Many caregivers juggle jobs and careers in addition to their caregiving duties. They risk losing income and even their jobs if their duties at home take too much time away from their work or their job performance falls below expectations. Yet another source of stress.
Interestingly, caregivers usually don’t refer to themselves as ‘caregivers.’ They say they are simply sons or daughters, in-laws or grandkids doing what needs to be done; helping out and comforting someone they love, respect and honor. They often regard their role as a unique, personal duty that they alone are obligated to carry out. It’s not unusual to discover that caregivers feel isolated and believe it would be shameful to seek outside help. Pride or tradition may keep them from asking for assistance. But this attitude can pose physical and financial hazards to caregivers, who risk burning out if they do not get sufficient support.
As baby boomers age and more family caregivers are called into action, people will need to tap into supportive and ideally affordable resources, for the well-being of individuals – including caregivers, care receivers and other family members – as well as the well-being of the nation.
AARP recognizes the challenges facing caregivers and wants to make sure people get the help they need. This past year, AARP and the Ad Council have been working together to increase caregivers’ awareness that they’re not alone, and to increase public awareness of the challenging circumstances facing caregivers – circumstances that most people will eventually be immersed in.
Additionally, AARP is working with policymakers to develop and advance policies that support family caregivers. Because of the role family caregivers take on, their loved ones can often remain in their homes and communities---as most desire to do. AARP has also developed the Caregiving Resource Center, which is an online collection of caregiving resources available through AARP’s website and AARP’s mobile application (mobile app).

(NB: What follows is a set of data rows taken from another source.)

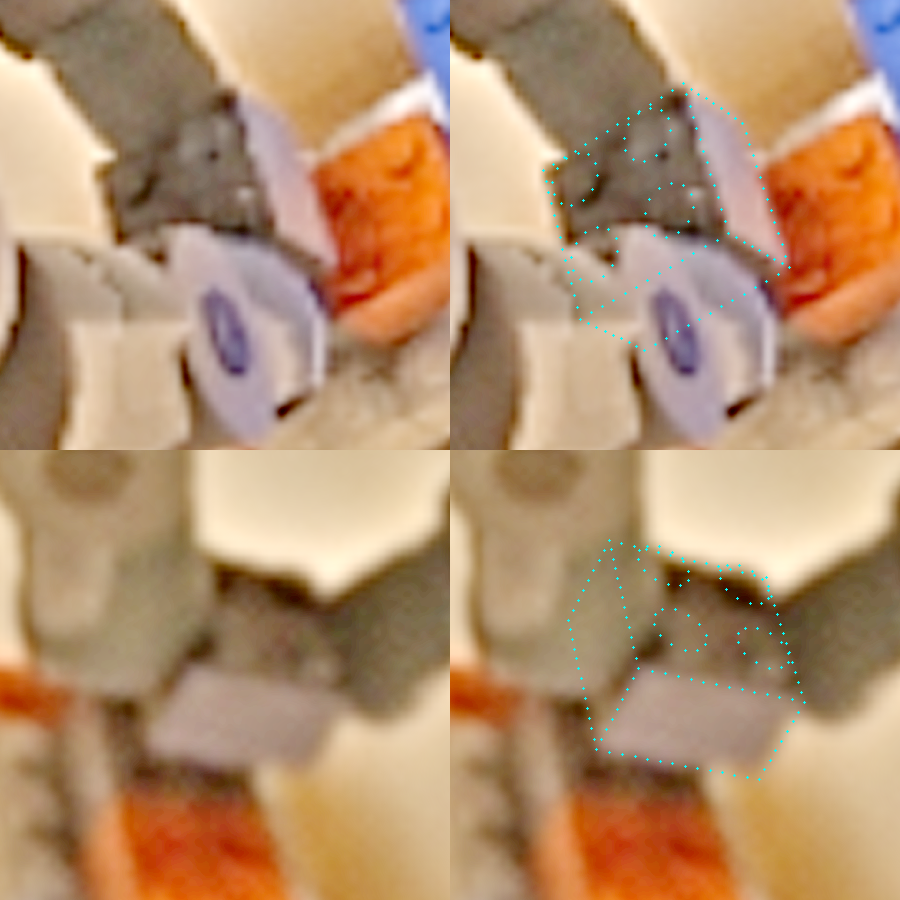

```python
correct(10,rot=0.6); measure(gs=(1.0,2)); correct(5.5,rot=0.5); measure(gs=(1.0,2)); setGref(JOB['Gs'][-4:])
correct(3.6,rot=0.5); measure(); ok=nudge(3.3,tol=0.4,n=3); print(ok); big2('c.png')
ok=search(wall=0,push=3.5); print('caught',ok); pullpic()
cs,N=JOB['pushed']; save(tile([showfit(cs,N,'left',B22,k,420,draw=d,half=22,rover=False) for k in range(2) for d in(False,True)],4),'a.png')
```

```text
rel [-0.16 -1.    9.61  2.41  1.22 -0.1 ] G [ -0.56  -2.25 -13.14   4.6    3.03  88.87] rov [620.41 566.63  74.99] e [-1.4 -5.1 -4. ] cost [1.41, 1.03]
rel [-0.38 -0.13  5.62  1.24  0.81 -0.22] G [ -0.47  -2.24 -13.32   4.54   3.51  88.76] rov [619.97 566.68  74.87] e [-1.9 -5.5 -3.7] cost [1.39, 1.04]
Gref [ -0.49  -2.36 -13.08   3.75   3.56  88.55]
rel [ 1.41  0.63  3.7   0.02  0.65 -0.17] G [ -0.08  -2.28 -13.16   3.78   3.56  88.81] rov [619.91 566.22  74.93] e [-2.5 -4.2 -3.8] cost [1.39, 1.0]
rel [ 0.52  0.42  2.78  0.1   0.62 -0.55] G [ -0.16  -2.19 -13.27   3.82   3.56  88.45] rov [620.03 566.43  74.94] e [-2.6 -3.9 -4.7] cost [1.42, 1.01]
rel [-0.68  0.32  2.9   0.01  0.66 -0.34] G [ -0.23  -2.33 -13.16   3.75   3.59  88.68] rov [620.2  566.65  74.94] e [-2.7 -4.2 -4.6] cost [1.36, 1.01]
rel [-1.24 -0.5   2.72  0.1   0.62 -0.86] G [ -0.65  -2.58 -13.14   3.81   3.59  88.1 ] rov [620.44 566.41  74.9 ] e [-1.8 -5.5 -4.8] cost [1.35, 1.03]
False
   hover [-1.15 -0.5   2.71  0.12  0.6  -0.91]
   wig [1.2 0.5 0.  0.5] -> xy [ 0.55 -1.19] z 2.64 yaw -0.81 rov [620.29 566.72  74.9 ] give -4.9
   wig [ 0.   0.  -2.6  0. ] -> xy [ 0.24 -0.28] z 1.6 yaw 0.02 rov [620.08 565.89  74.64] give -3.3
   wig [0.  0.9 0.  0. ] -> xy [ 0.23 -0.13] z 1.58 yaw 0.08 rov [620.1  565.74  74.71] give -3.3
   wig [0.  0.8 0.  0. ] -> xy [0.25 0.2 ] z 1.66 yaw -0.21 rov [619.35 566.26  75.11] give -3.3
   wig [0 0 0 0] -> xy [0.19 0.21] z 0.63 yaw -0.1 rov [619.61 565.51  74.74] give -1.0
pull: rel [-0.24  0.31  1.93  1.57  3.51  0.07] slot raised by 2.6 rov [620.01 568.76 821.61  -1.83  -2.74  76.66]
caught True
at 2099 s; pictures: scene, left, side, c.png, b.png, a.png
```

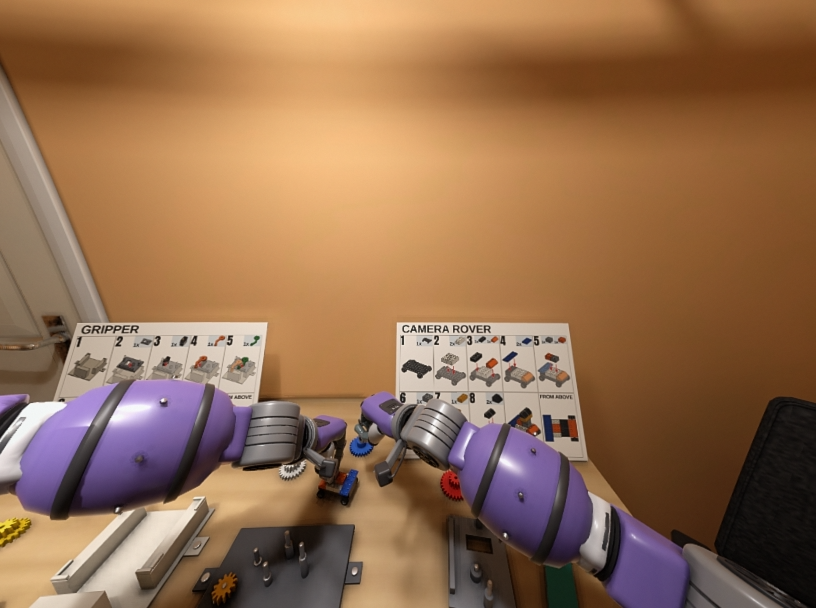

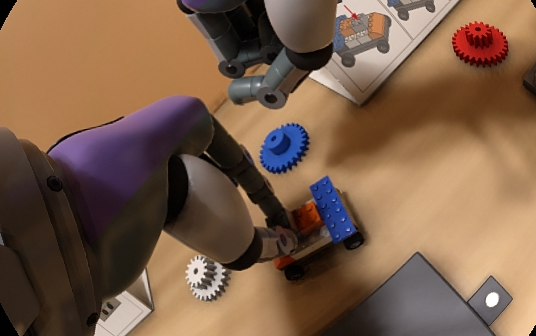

Through AARP’s Caregiving Resource Center, caregivers can connect with one another, participate in online forums, and ask questions of a variety of professionals. They also have access to tools and information to help them manage day-to-day activities and care for their loved ones and themselves. One of these tools is the caregiver support line, available in Spanish and English. For Spanish call 1-888-971-2013, and for English call, 1-877-333-5885.
Find out how these resources can be helpful to you or share them with friends and family members who are caregivers. For AARP’s Caregiving Resource Center in Spanish, aarp.org/cuidar or aarp.org/caregiving. I know these resources have helped my family and I as we have navigated my mother’s care.
The realities of caregiving, now and in the future, will touch all of our lives. We will either need care or be called on to provide care for someone we love. Caregiving is invaluable. It really can mean the difference in whether a family member is able to live at home---a goal that most people cherish---or must be moved into an institution. Let’s all recognize the importance, value and needs of unpaid family caregivers.
Rocky Egusquiza is Vice President, AARP Multicultural Markets & Engagement.